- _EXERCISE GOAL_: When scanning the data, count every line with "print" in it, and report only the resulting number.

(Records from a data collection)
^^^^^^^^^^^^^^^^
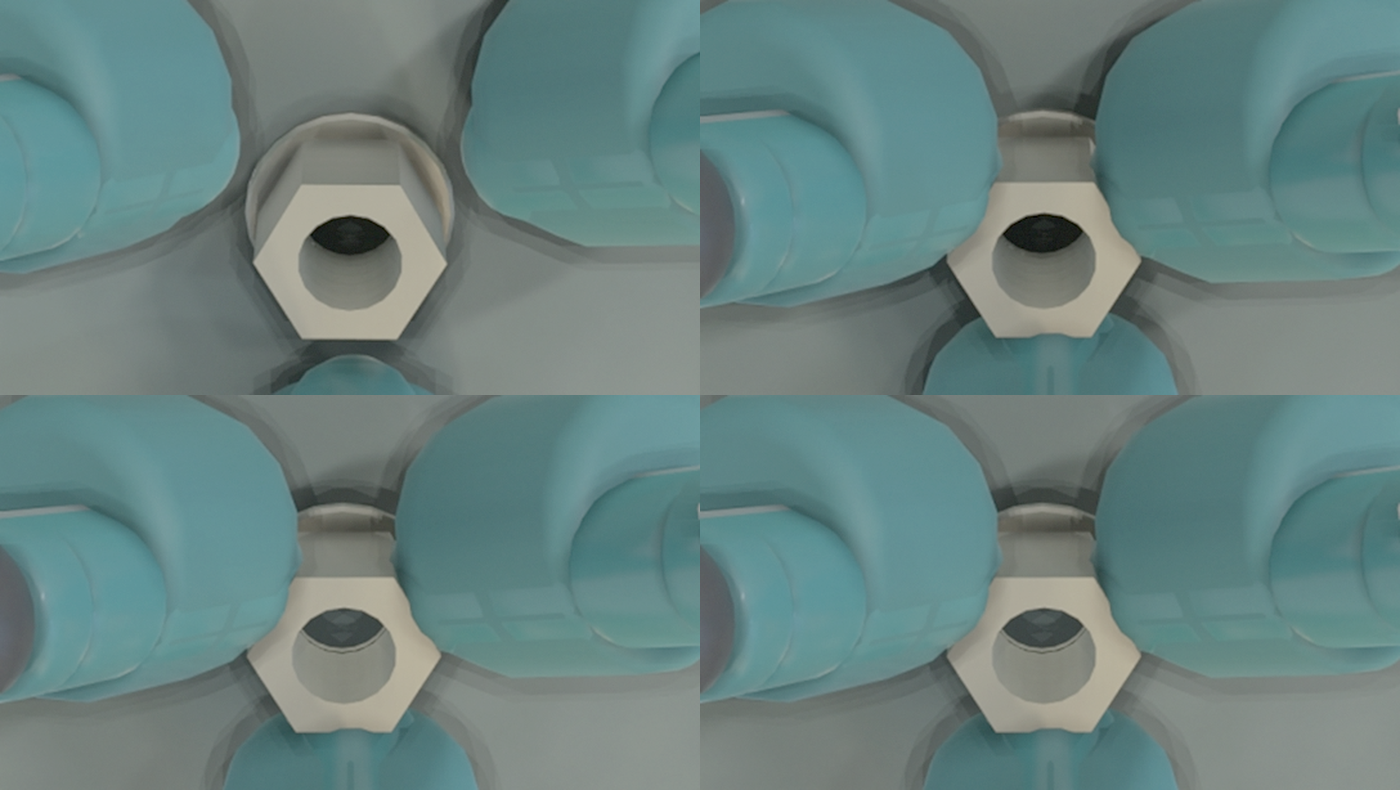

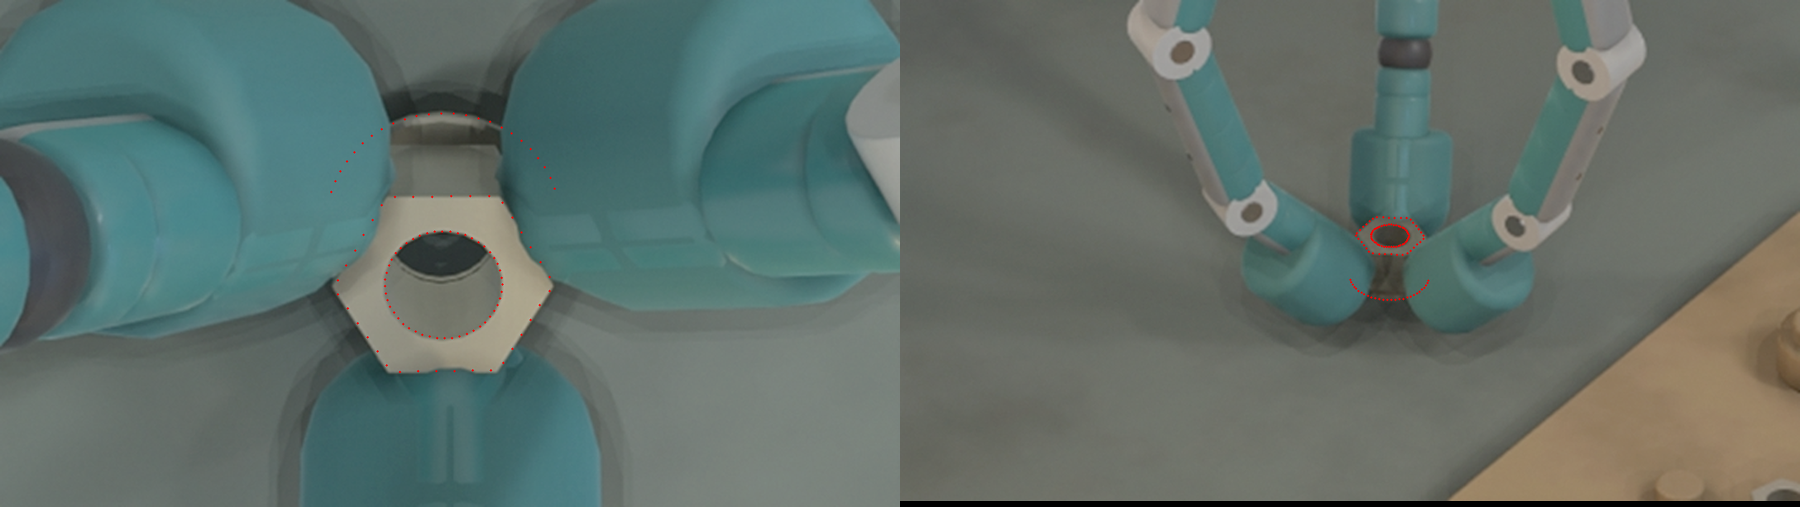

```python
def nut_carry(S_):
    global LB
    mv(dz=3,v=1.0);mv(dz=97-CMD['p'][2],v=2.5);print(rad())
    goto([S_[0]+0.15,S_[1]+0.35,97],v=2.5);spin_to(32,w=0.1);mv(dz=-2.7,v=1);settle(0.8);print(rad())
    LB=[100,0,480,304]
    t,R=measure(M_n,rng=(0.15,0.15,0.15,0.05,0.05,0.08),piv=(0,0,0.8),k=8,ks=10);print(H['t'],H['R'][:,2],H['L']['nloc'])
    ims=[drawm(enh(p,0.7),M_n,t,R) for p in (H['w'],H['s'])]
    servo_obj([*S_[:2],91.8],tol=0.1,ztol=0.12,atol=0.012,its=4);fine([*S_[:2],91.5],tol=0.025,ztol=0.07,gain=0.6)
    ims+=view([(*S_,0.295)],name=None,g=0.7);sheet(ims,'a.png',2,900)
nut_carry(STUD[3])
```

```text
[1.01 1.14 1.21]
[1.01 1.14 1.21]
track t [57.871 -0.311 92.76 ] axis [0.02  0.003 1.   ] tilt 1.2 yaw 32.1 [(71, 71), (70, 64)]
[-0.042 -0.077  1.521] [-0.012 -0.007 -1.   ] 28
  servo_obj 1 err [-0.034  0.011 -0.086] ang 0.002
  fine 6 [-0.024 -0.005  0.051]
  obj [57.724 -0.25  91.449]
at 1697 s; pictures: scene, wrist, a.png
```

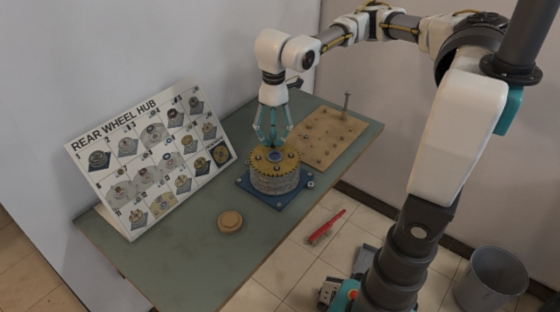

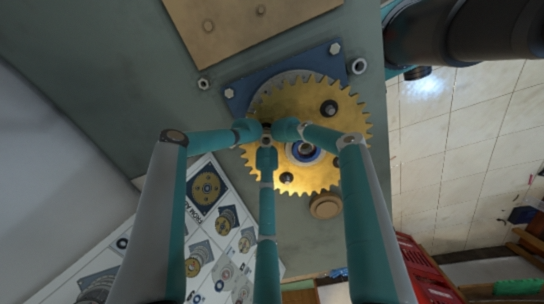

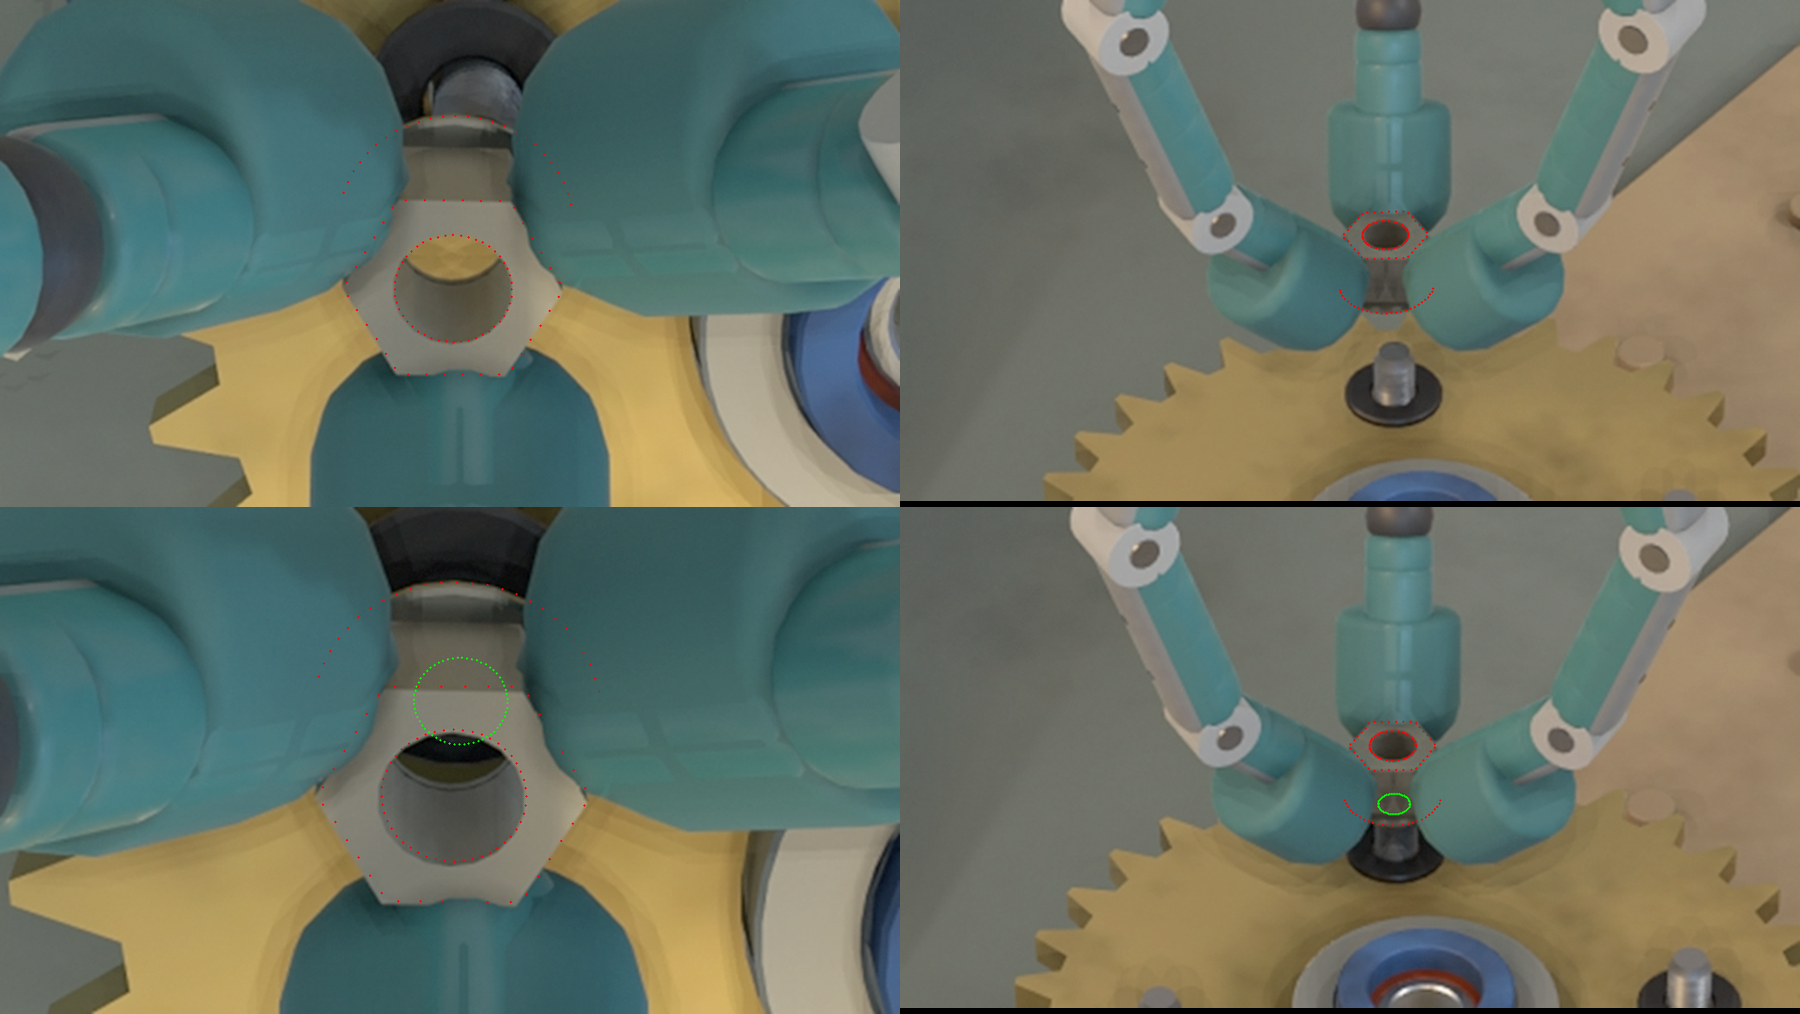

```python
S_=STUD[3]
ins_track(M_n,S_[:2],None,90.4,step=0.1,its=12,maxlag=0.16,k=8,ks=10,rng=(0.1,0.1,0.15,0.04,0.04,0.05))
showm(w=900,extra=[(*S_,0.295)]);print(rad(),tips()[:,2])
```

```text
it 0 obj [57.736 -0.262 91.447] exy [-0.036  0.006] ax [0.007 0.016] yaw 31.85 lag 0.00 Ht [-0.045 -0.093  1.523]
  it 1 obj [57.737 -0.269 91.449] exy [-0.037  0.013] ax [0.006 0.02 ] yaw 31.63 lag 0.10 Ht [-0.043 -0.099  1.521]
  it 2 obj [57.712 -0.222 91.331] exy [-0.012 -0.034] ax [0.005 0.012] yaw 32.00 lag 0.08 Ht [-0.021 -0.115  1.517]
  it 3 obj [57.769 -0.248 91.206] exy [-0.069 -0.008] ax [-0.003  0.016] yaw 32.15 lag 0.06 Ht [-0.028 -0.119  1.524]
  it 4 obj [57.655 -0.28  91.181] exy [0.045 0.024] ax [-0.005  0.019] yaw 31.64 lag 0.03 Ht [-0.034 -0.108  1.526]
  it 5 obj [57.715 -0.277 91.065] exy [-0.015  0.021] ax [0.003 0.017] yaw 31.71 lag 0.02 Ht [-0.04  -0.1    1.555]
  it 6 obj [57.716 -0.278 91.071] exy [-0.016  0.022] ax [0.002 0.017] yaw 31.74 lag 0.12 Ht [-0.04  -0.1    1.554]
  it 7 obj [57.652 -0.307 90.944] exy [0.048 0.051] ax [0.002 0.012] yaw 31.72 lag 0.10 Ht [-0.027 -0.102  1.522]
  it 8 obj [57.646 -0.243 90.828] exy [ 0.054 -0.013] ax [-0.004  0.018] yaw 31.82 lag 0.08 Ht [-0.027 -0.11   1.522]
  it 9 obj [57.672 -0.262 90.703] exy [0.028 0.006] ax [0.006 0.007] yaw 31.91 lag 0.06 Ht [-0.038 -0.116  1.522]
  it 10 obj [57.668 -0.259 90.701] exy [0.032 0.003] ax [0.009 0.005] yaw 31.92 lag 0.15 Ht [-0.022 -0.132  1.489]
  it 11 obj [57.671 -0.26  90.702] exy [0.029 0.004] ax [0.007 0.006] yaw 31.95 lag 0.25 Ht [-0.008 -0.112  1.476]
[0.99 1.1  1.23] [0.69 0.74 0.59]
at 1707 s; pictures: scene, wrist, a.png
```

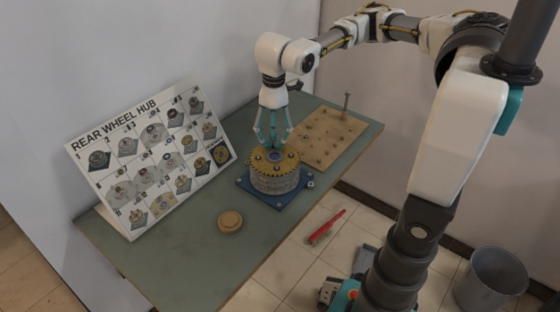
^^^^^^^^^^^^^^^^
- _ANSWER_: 4